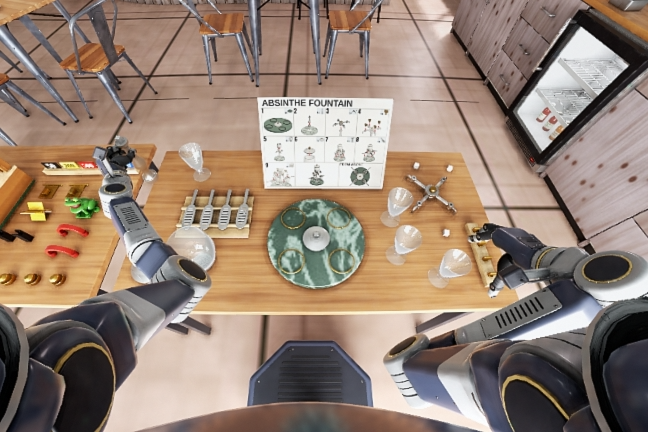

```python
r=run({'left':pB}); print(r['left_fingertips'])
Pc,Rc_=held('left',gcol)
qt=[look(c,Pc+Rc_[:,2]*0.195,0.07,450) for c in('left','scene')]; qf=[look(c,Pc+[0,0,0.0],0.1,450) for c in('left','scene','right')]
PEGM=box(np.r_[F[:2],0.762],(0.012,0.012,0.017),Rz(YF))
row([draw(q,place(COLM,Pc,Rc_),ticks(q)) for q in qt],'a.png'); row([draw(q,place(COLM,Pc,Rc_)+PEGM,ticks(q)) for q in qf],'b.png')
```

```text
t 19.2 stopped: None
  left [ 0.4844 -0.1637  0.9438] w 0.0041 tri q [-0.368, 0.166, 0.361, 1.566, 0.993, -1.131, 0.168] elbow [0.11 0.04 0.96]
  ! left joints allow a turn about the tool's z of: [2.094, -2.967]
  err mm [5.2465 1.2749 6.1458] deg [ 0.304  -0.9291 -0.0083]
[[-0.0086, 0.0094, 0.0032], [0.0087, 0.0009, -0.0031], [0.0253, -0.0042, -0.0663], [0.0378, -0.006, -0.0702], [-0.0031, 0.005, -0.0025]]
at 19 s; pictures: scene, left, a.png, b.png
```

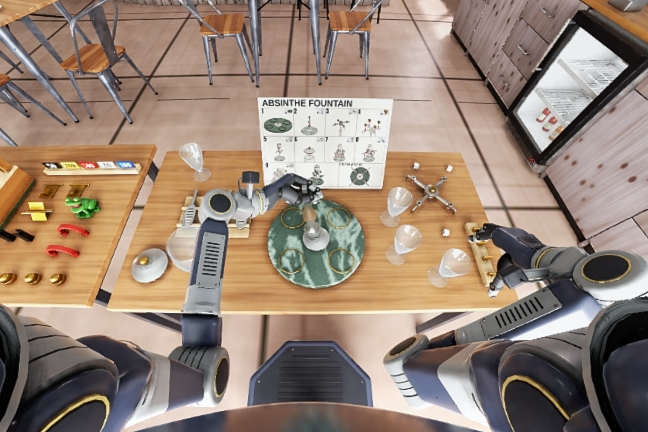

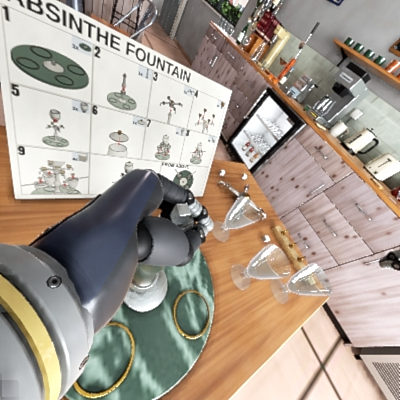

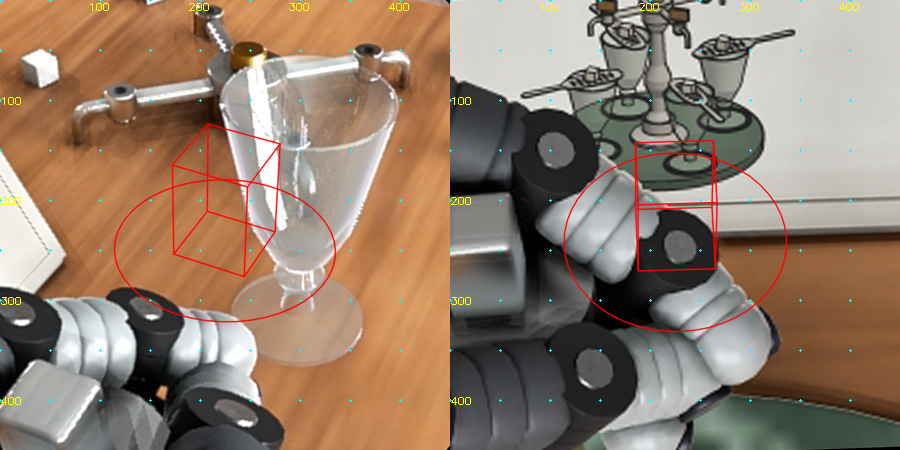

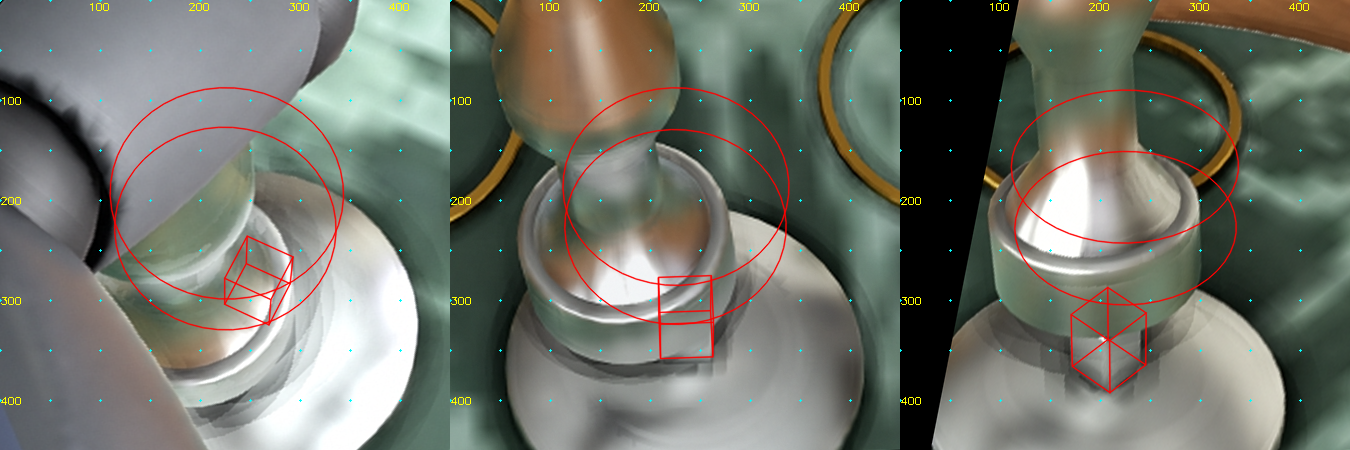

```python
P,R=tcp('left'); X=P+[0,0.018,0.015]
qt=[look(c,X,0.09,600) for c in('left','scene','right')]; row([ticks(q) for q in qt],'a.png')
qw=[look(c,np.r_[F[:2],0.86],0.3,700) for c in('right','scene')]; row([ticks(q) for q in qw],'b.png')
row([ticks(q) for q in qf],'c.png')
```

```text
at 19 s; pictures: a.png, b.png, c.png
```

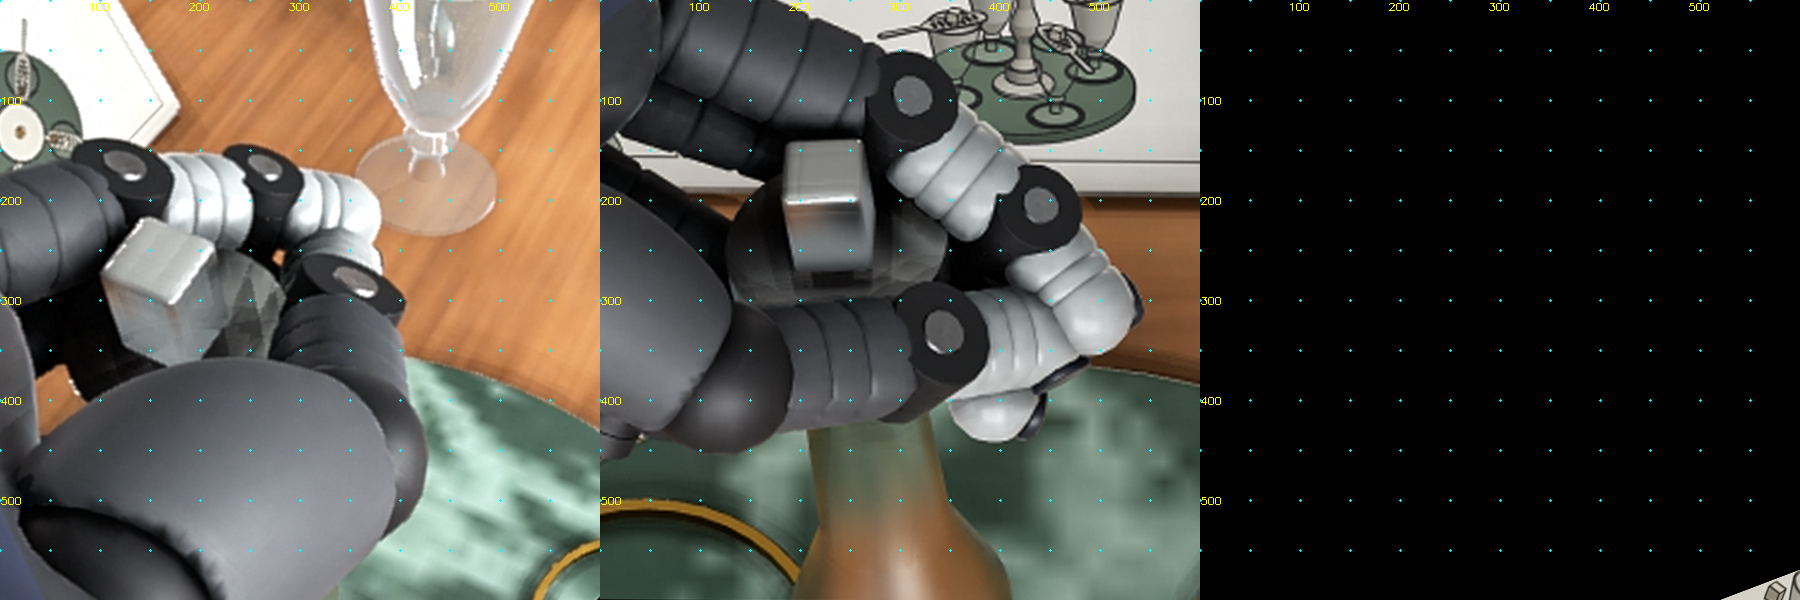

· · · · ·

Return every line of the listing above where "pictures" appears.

at 19 s; pictures: scene, left, a.png, b.png
at 19 s; pictures: a.png, b.png, c.png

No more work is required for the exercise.